It's doubtful there is 'hidden' information because of Bell's Theorem and the issue of non-locality being required to conform to quantum mechanics - which I think the OP is getting at. Not the creation of 'new' information, but the encoding of information when entangled particles are created and then separated.

switchabl's explanation is correct in referencing the No-Communication Theorem.

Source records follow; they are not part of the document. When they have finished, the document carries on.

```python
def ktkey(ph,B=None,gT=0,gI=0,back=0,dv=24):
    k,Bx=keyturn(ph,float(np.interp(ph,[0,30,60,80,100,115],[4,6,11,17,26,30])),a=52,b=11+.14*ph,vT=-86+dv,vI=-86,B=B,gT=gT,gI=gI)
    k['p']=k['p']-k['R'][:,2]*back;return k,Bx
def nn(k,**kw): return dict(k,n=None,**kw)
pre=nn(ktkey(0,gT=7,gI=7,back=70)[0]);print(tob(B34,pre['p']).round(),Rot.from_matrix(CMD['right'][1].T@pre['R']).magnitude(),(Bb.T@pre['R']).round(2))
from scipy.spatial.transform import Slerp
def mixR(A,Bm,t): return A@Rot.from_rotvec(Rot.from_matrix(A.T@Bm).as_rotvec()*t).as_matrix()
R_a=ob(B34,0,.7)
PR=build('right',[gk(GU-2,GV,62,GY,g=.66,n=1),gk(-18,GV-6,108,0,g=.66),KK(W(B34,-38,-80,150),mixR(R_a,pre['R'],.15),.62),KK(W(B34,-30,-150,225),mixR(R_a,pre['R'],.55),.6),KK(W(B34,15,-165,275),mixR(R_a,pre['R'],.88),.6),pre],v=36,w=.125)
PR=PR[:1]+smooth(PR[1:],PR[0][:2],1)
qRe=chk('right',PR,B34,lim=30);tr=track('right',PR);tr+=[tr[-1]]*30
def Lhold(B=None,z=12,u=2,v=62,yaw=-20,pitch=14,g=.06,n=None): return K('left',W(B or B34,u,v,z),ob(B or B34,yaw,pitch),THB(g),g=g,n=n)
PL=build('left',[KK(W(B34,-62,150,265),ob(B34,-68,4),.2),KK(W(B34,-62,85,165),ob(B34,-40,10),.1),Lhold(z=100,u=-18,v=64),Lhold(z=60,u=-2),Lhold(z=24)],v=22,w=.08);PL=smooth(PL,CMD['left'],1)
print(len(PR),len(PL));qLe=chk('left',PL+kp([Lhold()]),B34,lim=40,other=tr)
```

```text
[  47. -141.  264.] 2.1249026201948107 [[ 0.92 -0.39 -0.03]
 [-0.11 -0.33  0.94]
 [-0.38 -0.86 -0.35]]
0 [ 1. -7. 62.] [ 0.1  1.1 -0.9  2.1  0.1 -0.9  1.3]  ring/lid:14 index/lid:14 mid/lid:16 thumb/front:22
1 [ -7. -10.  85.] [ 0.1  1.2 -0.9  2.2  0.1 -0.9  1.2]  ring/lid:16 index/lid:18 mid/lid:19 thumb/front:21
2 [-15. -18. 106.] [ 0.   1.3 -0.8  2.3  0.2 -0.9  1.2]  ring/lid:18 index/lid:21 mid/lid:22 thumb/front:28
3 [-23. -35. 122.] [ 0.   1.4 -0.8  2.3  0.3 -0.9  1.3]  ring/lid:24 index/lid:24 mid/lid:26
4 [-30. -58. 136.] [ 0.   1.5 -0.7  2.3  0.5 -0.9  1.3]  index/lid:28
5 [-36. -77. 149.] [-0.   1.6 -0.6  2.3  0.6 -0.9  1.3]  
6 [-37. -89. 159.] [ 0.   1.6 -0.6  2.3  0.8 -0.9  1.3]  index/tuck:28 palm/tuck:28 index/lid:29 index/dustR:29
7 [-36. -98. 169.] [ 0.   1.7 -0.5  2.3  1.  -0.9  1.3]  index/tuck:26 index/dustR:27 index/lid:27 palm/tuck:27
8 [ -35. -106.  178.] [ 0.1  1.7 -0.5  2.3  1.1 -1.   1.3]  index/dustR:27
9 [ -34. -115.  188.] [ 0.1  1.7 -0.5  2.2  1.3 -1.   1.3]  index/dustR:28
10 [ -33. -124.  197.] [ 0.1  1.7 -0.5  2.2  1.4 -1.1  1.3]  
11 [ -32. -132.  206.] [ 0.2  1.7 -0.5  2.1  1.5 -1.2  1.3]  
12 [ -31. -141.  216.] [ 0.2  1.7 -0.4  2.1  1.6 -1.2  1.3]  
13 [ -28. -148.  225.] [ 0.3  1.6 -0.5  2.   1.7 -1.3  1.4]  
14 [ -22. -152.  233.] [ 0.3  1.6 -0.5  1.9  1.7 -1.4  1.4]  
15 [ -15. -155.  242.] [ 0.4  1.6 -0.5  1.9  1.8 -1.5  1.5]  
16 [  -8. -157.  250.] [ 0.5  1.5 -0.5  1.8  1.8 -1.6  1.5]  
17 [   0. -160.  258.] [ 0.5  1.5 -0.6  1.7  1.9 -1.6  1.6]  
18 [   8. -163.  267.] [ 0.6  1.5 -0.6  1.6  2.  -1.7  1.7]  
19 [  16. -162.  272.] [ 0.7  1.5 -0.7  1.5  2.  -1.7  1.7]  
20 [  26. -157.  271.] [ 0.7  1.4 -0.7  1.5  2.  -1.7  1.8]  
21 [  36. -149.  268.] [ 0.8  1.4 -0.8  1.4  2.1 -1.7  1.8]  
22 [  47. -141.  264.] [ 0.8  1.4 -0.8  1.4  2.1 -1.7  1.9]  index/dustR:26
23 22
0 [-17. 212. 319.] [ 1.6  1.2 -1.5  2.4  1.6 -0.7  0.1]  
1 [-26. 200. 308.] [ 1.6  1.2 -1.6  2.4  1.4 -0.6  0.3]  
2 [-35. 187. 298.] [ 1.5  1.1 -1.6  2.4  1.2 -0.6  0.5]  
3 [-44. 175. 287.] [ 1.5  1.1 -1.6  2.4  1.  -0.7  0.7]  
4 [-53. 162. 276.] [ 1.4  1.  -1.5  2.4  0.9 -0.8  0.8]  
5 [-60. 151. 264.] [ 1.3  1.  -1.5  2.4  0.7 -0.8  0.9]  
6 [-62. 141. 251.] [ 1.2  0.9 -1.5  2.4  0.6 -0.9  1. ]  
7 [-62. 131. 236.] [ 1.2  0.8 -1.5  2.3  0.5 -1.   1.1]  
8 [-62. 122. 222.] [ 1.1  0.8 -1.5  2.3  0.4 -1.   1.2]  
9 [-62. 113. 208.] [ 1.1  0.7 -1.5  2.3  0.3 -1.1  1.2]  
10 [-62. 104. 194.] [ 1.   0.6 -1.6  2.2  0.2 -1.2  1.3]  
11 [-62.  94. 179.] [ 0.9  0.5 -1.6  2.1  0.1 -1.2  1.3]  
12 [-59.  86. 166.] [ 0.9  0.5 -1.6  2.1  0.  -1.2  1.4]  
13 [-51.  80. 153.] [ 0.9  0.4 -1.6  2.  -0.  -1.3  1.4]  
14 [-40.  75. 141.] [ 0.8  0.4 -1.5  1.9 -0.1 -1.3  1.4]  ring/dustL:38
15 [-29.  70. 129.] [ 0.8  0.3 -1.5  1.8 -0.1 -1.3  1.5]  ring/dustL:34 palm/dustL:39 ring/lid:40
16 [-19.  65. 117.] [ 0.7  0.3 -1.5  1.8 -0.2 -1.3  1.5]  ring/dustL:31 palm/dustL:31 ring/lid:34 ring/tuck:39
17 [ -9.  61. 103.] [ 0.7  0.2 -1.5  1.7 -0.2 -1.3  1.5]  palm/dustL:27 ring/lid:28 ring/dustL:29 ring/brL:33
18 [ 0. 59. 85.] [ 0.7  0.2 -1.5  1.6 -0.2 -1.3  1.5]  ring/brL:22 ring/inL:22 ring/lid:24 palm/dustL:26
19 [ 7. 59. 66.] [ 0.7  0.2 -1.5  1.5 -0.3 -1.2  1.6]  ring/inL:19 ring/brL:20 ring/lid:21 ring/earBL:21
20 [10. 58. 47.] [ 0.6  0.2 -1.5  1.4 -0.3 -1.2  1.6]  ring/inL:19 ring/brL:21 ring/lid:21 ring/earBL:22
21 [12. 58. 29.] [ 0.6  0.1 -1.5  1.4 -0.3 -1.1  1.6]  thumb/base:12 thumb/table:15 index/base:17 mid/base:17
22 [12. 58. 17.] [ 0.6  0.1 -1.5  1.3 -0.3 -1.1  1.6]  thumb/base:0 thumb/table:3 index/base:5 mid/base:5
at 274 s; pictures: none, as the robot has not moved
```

In my goofier imaginations, I've wondered if a resolution to the apparent paradox is that light speed really is anisotropic and the entangled particles DO change instantaneously... in one direction, but it all averages out to speed c in the wash whenever anyone tries to confirm the transmission thus still obeying relativity which is built around the two-way speed of light.  ::)

I was trying to make it as simple and understandable as possible.

The entangled particles do not change, at all. The "encoding of information" happens at the point of entanglement, not at the point of waveform collapse. Any imposition upon an entangled particle after separation breaks the entanglement.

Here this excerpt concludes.